Korea Housing Finance Corporation (KHFC) is set to launch its latest euro-denominated social covered bond early next week and a couple of European issuers are eyeing the market, according to syndicate bankers, but supply is expected to remain limited as thoughts turn to seasonal preoccupations.

Deck chairs on beach imageAfter announcing the mandate on Monday and engaging with investors this week, KHFC is expected to launch a five year Reg S/144A euro social covered bond early next week, subject to market conditions. BNP Paribas, DBS, HSBC and ING have the mandate.

A syndicate banker at one of the leads said KHFC’s €1bn five year social bond launched on 29 January was trading at 32bp over mid-swaps.

Only one euro benchmark hit the market this week, a €1.25bn 10 year for Rabobank on Wednesday, representing a sharp slowdown on the six issues for €4.75bn the previous week, which had been the busiest since mid-January. A syndicate banker said recent issues were generally trading slightly softer, suggesting the market is somewhat saturated.

“Bonds are defending their levels, but they don’t improve anymore,” he said. “So you may bring bonds, but don’t expect any fireworks here.”

He said a couple of European issuers are considering launching deals next week.

“I would be surprised if it were a no-trade week,” he added, “but I would also be surprised if it were a 10-trade week.”

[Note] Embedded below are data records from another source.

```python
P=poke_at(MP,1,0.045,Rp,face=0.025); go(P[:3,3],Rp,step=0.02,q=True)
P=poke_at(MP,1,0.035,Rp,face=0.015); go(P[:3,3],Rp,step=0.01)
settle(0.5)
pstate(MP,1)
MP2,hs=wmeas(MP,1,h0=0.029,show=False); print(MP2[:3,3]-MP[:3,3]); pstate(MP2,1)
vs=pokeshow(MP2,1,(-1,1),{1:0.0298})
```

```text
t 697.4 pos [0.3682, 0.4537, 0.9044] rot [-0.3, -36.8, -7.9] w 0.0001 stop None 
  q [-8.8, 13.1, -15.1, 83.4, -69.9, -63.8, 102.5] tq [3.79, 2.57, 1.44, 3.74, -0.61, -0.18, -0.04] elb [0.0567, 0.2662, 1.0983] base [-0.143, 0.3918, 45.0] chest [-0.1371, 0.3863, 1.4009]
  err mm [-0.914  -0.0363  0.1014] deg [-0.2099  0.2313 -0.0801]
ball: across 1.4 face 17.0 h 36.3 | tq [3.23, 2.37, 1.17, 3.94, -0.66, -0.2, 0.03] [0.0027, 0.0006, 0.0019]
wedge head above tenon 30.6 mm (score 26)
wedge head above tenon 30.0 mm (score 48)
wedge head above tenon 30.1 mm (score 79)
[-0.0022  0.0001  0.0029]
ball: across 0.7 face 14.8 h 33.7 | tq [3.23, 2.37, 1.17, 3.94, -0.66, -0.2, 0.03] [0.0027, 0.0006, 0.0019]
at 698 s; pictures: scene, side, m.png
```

Another syndicate banker said that although the market is solid, supply will remain limited, fuelling some scarcity demand for the asset class.

“There’s little reason to think things will get meaningfully disrupted from here,” he added.

He noted the approaching US public holiday next Friday (3 July) and quarter-end on Tuesday.

“Many European issuers are looking forward to booking their holidays and not worrying about getting more funding in at the moment,” he said. “Once you’ve squared up your book position for the quarter, you’re not really that bothered about putting on new positions.”

With the Eurosystem continuing to buy under its asset purchasing programmes, spreads will grind tighter over the course of the summer, the syndicate banker suggested, before an issuance window opens after the summer holidays.

“The prospect of a close US election may spook the market a bit,” he added, “as well as the prospect of a second wave. If you’re doing a transaction in the second half of the year, you might want to do it in September rather than November.”